Benjamin Krohmal ben.krohmal@keionline.org
Mon Apr 30 21:50:03 2007


Regarding today's decision in KSR v. Teleflex:

<Kappos said that the court's decision means, "if you want a patent,
you actually have to invent something."

The biotech and pharmaceutical industries, meanwhile, were on the
losing end of the KSR case. Groups from both industries filed friend
of the court briefs in support of the obviousness test that the court
ruled was applied too narrowly.

Hans Sauer, associate general counsel at the Biotech Industry
Organization, which represents companies such as Amgen Inc. and
Gilead Sciences Inc., said that a weaker patent regime can make it
harder for new biotech companies to attract venture capital or other
investment.

That investment can be crucial when a small firm is seeking millions
of dollars to bring a new drug to market, he said. The first question
investors will ask, Sauer said in a March interview, is whether the
patent will stand up in court.

Sauer said that the biotech industry has already been negatively
affected by a decision the court made last year in a case involving
eBay Inc. and a small, Virginia-based company known as MercExchange.

In that May 2006 case, the court said that if a company has been
found to infringe a patent, an injunction barring production of the
infringing good should be granted on a case-by-case basis, rather
than automatically.

And in January 2007, the court said in a dispute between biotech
firms MedImmune Inc. and Genentech Inc. that a company can challenge
the validity of a patent in court, even if it continues to pay fees
to license the patent. That could make patent challenges more likely,
patent experts said, by enabling companies to seek to have a patent
declared invalid without having to take the risk of violating the
patent, which can result in triple damages if a company loses its case.>





Full story:
http://www.forbes.com/feeds/ap/2007/04/30/ap3669575.html
Associated Press
Court Cases Threaten Weaker Patents
By CHRISTOPHER S. RUGABER 04.30.07, 4:25 PM ET

The Supreme Court on Monday delivered two decisions that experts say
weaken the value of patents, fueling criticism that technological
innovation, particularly in the biotech and pharmaceutical sectors,
could be hindered.

In the more important of the two cases, the court made it simpler for
companies to challenge patents on the grounds that they cover
products that are obvious combinations of existing technologies.
Under U.S. law, an invention must be new, useful and not obvious in
order to merit a patent. The case involved Canada-based KSR
International Inc. and Teleflex Inc., based in Limerick, Penn.

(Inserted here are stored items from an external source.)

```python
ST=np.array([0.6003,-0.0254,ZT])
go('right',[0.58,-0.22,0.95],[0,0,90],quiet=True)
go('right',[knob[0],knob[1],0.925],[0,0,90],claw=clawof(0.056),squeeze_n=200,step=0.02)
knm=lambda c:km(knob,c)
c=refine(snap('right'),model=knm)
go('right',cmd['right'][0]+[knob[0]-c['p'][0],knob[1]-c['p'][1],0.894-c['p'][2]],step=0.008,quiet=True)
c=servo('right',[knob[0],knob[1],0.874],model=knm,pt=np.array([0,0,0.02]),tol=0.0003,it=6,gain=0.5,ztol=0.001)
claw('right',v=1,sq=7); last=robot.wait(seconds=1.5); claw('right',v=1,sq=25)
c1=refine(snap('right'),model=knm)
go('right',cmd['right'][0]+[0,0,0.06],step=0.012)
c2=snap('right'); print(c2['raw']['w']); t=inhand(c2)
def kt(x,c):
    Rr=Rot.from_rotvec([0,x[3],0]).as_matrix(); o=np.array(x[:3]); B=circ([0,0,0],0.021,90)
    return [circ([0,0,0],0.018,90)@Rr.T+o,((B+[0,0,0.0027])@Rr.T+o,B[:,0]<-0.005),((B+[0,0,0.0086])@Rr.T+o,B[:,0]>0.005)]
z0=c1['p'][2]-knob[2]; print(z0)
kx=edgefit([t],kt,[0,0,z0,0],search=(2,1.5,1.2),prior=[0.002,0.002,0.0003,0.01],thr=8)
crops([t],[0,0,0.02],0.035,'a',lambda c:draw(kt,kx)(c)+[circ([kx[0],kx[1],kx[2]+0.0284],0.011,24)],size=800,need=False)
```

In the second case, the court curtailed the reach of U.S. patent laws
overseas, ruling in favor of Microsoft Corp. in its dispute with AT&T
Inc. over Microsoft's sale of Windows software outside the United
States that allegedly infringed AT&T's patents. The decision will
likely reduce damage awards in patent cases by excluding patent
infringement overseas from consideration.

Boston University law professor Dennis Crouch wrote on a popular
Supreme Court blog, Scotusblog, that "because of KSR, patents will be
more difficult to enforce and easier to invalidate."

"The AT&T case," he added, "cuts in half the value of many of today's
most valuable software patents."

The Supreme Court's recent interest in patent law - it has taken up a
half-dozen cases in the field in the past two years, an unusually
large number - reflects the greater role patents play in the U.S.
economy, as companies earn more revenue from licensing patents and
patent litigation has increased by 50 percent in the last ten years.

IBM Corp., which regularly tops the annual list of top U.S. patent
recipients, receives approximately $900 million in revenue from
licensing its patents and other intellectual property to other
companies. David Kappos, assistant general counsel at IBM, said that
figure is an increase from the "low millions" in the early 1990s.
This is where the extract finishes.